Жизнь человеческая так странно устраивается!..

Был ли это случай, или насмешка судьбы, или благодаря отваге отчаяния, но, когда счастие любви разбилось, тогда, как по волшебству, пришли и успех, и удача, и деньги, и то, на что я никогда и не надеялся, достигнуто было шутя и не имело для меня цены.

Судьба прихотлива – решил я – и в два дня и две ночи прокутил с приятелями пачку кредитных билетов.

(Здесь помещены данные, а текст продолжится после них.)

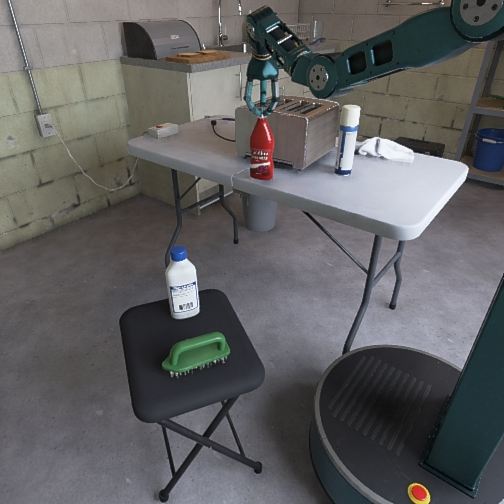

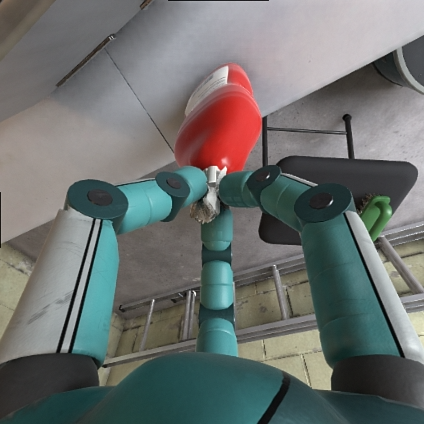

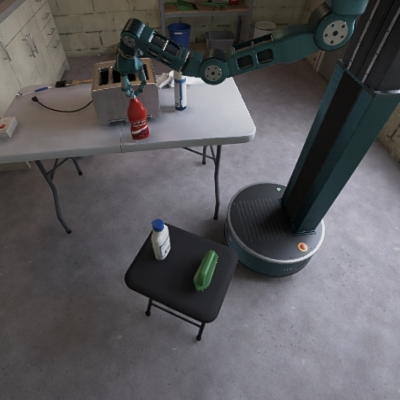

Я недолго, впрочем, думал об этом, когда, позавтракав, пустил по ветру бумагу из-под колбасы, плотно закутался в свой плащ – и отдыхал. Я думал о своей тогдашней любви, о фигуре и лице Юлии, о тонком изящном лице с благородными линиями бровей и большими темными глазами. Я думал о том дне в буковом лесу, когда она, отталкивая меня и сопротивляясь, слабела в моих объятиях и дрожала от моих поцелуев, и отдавала их мне, и тихо, словно во сне улыбалась, и на ресницах ее блестели слезы.

Дела давно минувших дней…

Лучшее в этом были, однако, не поцелуи, не вечерние прогулки вдвоем и не игра в таинственность. Лучшее – была та сила, которую я черпал в этой любви, ликующая, радостная отвага жить, бороться ради нее, готовность пойти в огонь и воду за нее.

Уметь рисковать собою одного мгновенья ради, жертвовать годами жизни за улыбку женщины – это счастье. И оно еще не утеряно для меня…

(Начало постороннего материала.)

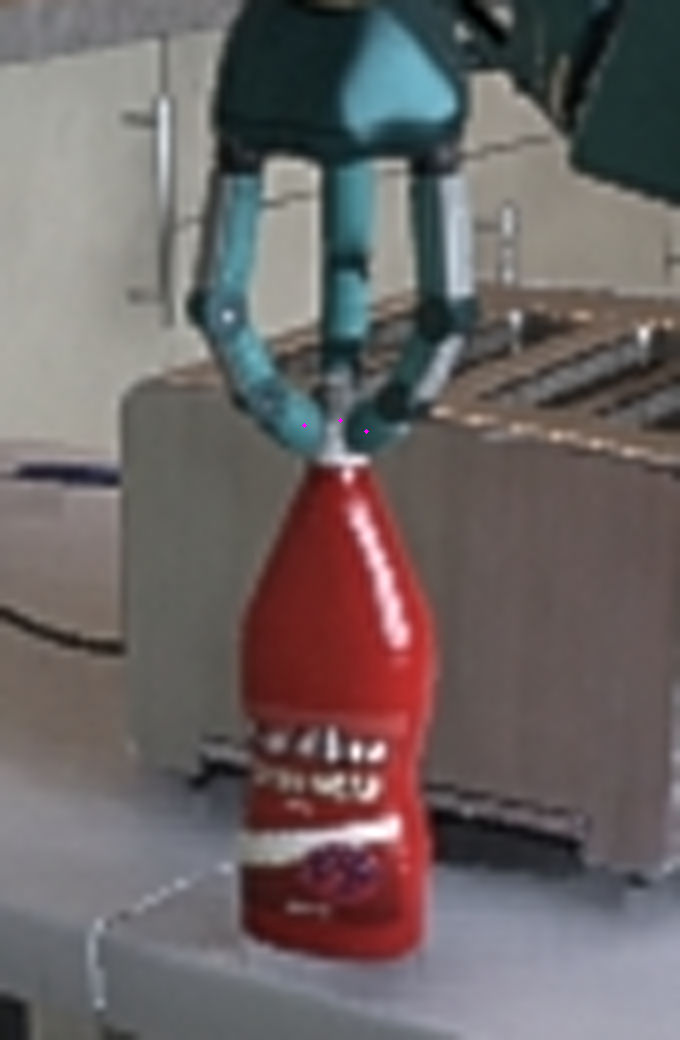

Я встал и, посвистывая, пошел дальше.

Когда дорога пошла под уклон, по другую сторону хребта, и

я должен был расстаться с видом далекого озера, солнце, склонявшееся к закату, сражалось с тяжелыми желтыми тучами, и тучи медленно заволакивали и поглощали его. Я остановился и стал смотреть на сказочные явления, разыгрывавшиеся в это время на небе.

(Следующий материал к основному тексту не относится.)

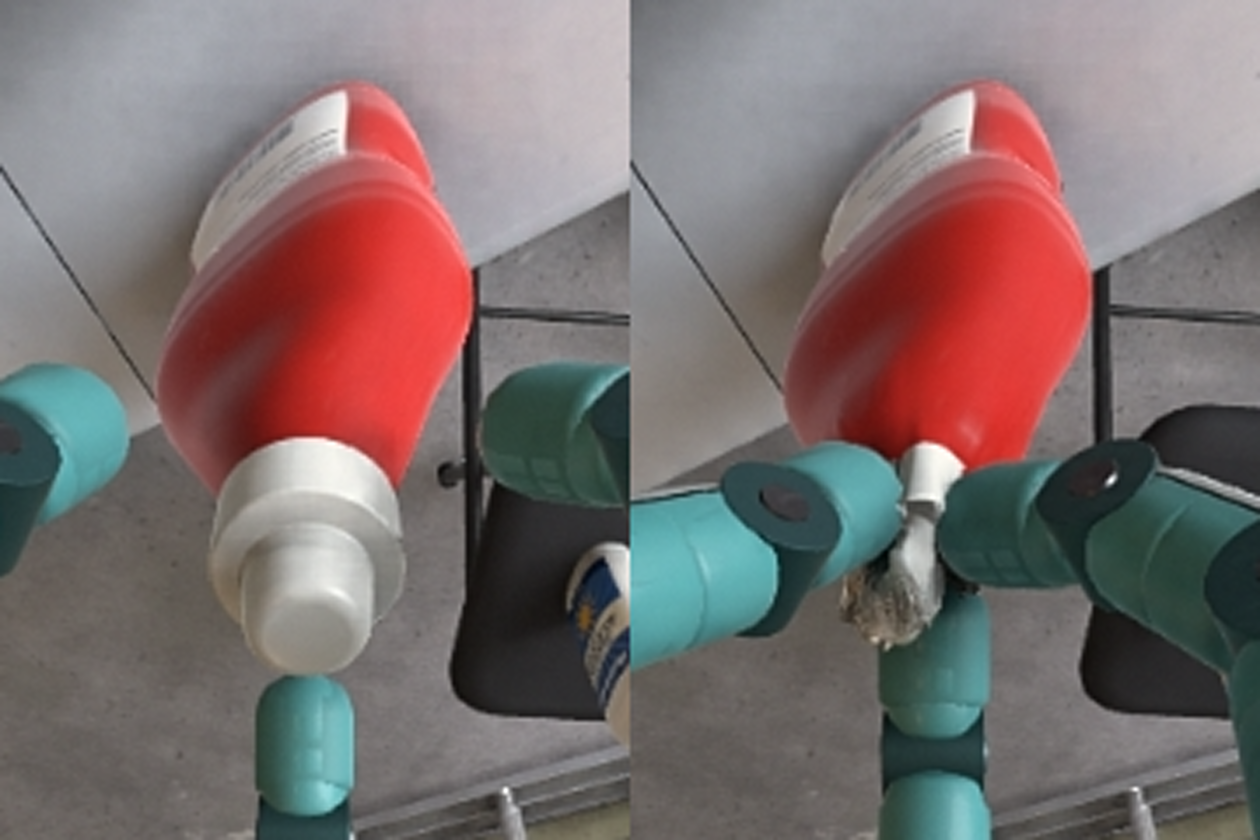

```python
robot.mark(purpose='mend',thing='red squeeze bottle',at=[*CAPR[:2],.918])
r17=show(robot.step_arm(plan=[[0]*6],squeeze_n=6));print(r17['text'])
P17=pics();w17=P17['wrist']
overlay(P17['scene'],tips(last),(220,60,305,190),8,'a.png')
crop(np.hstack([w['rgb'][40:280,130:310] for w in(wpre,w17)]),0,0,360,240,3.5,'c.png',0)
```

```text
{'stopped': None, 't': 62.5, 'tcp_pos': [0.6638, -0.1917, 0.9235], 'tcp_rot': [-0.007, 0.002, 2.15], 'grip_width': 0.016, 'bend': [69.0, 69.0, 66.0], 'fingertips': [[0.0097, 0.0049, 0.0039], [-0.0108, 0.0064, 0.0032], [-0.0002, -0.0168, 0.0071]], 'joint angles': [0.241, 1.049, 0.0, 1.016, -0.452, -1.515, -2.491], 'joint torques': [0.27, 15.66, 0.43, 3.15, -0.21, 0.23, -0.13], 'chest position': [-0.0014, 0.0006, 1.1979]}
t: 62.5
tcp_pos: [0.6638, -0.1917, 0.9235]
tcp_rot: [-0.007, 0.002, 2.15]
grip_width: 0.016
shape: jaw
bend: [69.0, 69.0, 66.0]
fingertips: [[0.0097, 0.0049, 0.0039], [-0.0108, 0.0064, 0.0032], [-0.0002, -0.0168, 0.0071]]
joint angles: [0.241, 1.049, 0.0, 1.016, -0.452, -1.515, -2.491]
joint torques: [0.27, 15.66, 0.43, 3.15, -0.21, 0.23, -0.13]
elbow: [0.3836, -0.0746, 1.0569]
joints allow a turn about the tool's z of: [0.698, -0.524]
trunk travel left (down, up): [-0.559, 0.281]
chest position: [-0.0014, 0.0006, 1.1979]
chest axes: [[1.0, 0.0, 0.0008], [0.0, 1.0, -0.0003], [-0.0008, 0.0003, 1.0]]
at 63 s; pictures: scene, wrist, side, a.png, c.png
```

Из-за громоздкой темной тучи брызнули вверх к востоку ярко-желтые пучки лучей. И быстро загорелось все небо желтовато-красным светом, раскинулись горячие пурпурные полосы, и в тот же миг горы стали темно-синие, а по берегам озера увядающие красноватые камыши вспыхнули, как языческие огни. Потом желтые тени растаяли, и красноватый свет стад мягкий и теплый, феерично переливался и играл вокруг мечтательно-нежных, легко скользящих тучек, несметными тонкими бледно-красными жилками сочился в матово-серые стены тумана, и тихо, медленно серые тона слились с пурпуром в несказанно-прекрасный лиловый свет. Озеро теперь было густо-синее, почти черное, мели вблизи берегов выступали светло-зелеными, резко очерченными пятнами.

Когда погасла почти мучительно-прекрасная судорожная пляска красок, в быстрых огненных сменах которых на далеком горизонте всегда есть что-то увлекательно-дерзновенное, я повернулся и глянул по ту сторону хребта. Там под чистым уже вечерним небом мирно и тихо лежала широкая долина…

Проходя мимо большого орехового дерева, я наступил на забытый при сборе орех, поднял его и вылущил свежий светло-коричневый влажный плод. Когда я раскусил его и почувствовал его острый запах и вкус, меня обожгло внезапно одно воспоминание.

Как отраженный осколком зеркала луч света внезапно вспыхивает где-то в темном пространстве, так часто вспыхивает в душе зажженное ничтожным случаем, давно забытое, давно пережитое, и сжимает сердце печалью и тоской.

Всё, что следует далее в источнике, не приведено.